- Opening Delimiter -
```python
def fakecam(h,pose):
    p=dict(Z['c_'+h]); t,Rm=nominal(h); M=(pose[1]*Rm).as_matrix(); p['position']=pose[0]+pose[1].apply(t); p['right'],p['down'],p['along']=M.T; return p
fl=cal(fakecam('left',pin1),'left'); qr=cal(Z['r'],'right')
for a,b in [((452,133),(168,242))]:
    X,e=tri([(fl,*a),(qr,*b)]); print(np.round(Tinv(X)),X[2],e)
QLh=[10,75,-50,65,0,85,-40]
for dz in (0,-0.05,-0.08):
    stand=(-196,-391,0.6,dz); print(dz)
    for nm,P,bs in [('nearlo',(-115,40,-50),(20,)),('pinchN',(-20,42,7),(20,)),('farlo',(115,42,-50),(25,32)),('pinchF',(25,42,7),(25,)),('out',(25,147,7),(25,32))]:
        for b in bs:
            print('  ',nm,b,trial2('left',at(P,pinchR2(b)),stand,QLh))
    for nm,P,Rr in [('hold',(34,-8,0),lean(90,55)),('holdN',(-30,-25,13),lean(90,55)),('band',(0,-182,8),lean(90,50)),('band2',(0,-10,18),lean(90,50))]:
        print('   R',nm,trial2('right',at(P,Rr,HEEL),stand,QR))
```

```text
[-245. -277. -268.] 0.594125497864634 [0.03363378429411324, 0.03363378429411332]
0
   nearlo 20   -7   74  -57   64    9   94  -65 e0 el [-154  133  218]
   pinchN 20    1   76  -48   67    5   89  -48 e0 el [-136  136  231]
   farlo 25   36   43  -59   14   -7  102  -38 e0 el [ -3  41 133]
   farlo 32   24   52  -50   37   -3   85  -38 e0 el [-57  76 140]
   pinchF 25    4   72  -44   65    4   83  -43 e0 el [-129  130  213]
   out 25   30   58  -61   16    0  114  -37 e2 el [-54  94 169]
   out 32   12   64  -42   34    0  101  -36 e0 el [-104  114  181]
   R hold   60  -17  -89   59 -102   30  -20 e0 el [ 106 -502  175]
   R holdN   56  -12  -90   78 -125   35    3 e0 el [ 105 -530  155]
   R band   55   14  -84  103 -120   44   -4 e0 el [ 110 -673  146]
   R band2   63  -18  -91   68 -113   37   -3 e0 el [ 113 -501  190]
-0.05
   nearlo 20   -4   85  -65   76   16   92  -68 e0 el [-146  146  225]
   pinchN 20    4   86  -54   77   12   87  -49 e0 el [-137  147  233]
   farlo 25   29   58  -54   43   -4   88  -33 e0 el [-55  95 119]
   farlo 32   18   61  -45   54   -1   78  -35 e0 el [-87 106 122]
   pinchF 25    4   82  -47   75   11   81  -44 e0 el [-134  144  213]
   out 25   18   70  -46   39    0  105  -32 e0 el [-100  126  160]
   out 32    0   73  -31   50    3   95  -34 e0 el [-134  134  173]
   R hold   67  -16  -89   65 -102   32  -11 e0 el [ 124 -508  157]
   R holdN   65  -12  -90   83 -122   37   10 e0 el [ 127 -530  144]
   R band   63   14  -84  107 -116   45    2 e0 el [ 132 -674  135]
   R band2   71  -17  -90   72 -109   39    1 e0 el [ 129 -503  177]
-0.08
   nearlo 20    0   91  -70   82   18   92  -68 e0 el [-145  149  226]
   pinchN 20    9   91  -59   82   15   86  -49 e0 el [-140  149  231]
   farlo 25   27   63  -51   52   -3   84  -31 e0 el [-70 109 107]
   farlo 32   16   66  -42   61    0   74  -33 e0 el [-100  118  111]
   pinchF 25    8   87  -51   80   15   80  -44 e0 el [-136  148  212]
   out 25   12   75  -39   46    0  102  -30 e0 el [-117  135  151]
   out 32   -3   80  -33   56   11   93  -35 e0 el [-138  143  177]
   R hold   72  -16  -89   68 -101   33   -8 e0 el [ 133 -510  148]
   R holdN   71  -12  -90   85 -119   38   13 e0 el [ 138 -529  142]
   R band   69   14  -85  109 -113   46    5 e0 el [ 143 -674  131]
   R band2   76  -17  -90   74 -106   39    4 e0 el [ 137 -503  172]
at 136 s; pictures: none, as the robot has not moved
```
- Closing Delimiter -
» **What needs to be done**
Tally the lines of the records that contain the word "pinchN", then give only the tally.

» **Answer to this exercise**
4